Mł. asp. Marta Mróz z poznańskiej policji poinformowała w czwartek, że do niebezpiecznej sytuacji związanej z posiadaniem broni czarnoprochowej doszło po tym, jak funkcjonariusze otrzymali zgłoszenie o mężczyźnie mieszkającym w bloku przy ul. Nad Potokiem w Poznaniu. Z informacji przekazanych policjantom wynikało, że od miesiąca nie wychodzi on z domu. Wcześniej miał leczyć się psychiatrycznie, miał też myśli samobójcze – wskazała.

Reklama

Policjanci i ratownicy medyczni weszli w towarzystwie członka rodziny 55-latka do jego mieszkania. Jak zrelacjonowała Mróz, mężczyzna początkowo zachowywał się spokojnie, jednak kontakt z nim był utrudniony: nie odpowiadał na pytania i nie reagował na polecenia policjantów. Po wstępnym badaniu ratownicy medyczni uznali, że 55-latek powinien trafić do szpitala.

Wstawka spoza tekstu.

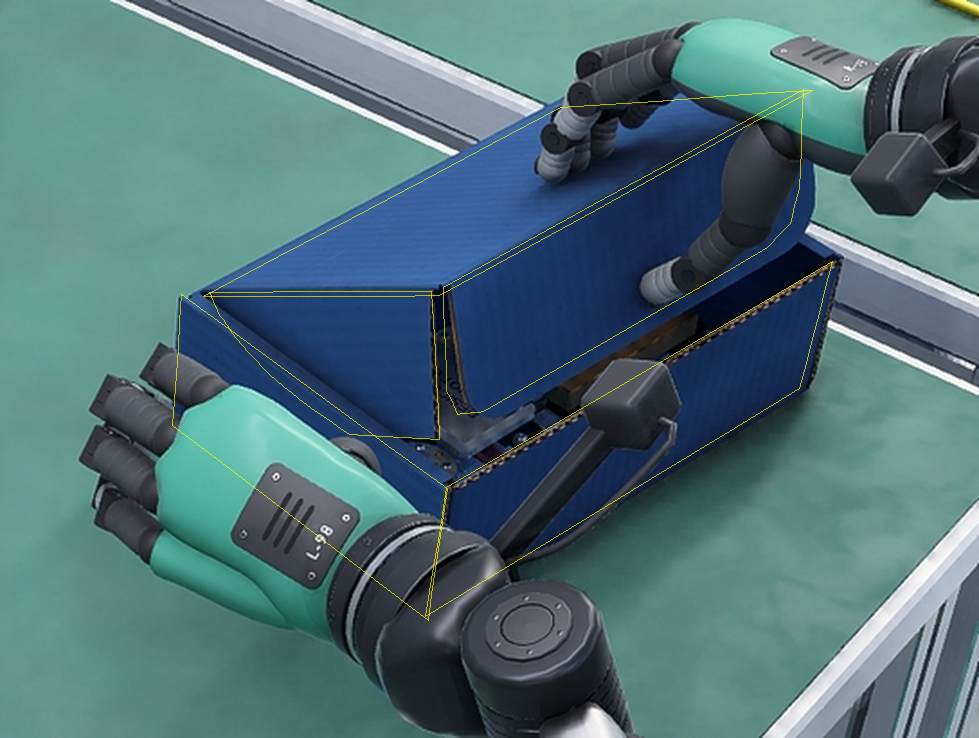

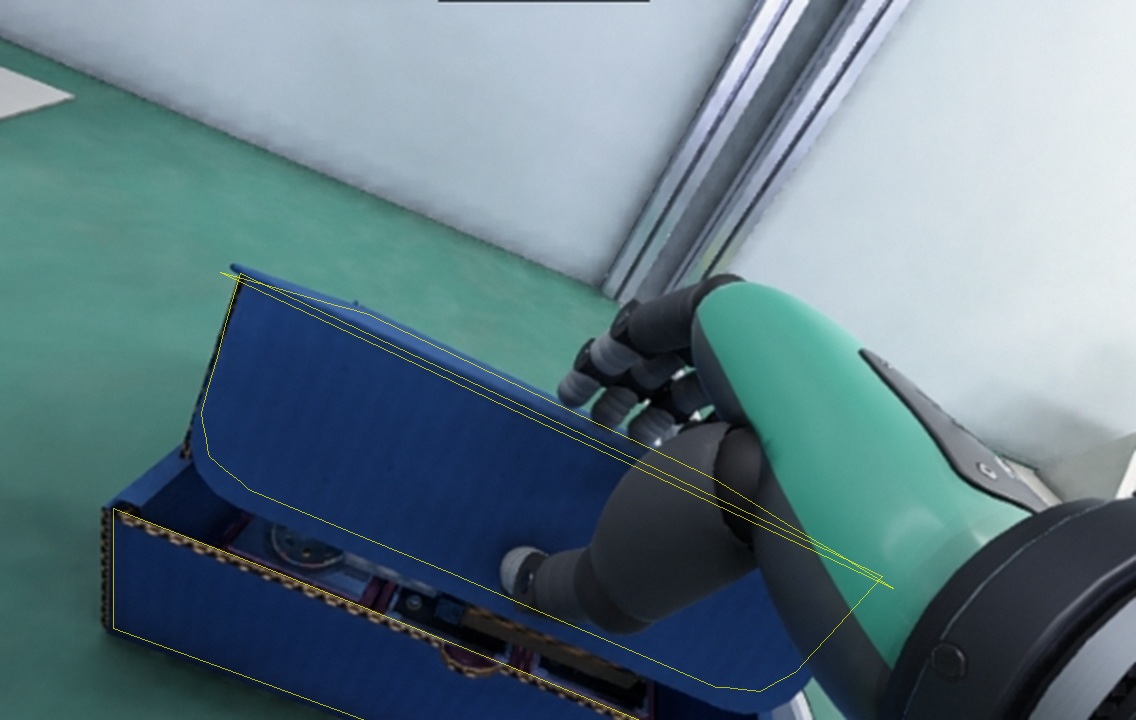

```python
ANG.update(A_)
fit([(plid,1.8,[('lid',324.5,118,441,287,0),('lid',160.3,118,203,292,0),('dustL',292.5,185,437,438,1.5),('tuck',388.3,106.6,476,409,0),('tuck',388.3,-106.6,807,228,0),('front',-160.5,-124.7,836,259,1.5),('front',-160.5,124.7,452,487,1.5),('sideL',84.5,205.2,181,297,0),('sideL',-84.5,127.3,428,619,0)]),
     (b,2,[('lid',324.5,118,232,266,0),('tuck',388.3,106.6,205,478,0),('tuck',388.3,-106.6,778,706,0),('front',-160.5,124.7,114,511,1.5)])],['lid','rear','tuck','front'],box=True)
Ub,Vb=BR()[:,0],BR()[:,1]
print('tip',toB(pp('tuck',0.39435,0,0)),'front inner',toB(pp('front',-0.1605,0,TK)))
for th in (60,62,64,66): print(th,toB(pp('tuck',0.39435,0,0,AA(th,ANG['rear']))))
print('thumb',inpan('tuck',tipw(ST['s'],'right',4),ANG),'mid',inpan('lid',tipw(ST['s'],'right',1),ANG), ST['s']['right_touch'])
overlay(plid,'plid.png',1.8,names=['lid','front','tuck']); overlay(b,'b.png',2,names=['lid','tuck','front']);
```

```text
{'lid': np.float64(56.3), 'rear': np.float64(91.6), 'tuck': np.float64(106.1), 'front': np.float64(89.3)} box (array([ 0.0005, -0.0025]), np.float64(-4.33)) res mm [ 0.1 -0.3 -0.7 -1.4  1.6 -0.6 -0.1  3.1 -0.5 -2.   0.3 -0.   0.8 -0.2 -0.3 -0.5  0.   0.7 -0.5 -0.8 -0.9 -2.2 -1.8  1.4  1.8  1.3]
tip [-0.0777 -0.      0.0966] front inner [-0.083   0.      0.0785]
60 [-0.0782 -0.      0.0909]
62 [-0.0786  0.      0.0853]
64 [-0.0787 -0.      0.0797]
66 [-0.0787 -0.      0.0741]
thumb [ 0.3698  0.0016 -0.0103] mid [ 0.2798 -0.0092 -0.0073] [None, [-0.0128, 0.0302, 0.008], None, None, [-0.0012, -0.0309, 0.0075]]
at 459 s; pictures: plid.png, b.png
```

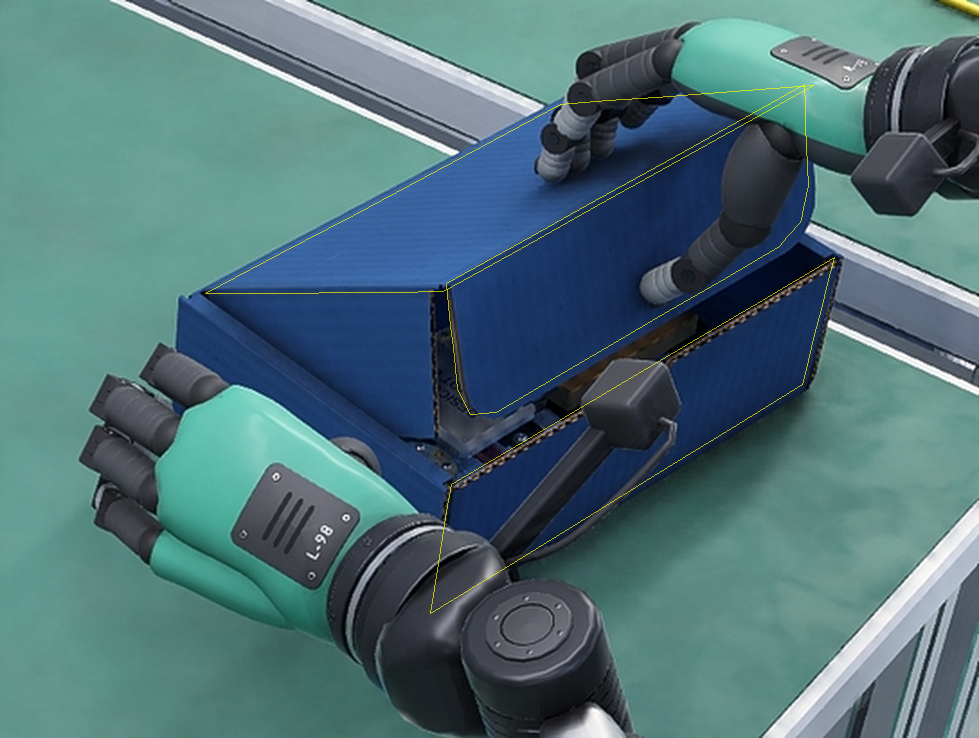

W trakcie przygotowywania pacjenta do wyniesienia z mieszkania do karetki, nagle wyjął on spod poduszki rewolwer. Usiłował skierować go w kierunku policjantów oraz ratowników medycznych. Dzięki błyskawicznej reakcji policjantów 55-latek został natychmiast obezwładniony. Rewolwer został mu odebrany z rąk – opisała Mróz.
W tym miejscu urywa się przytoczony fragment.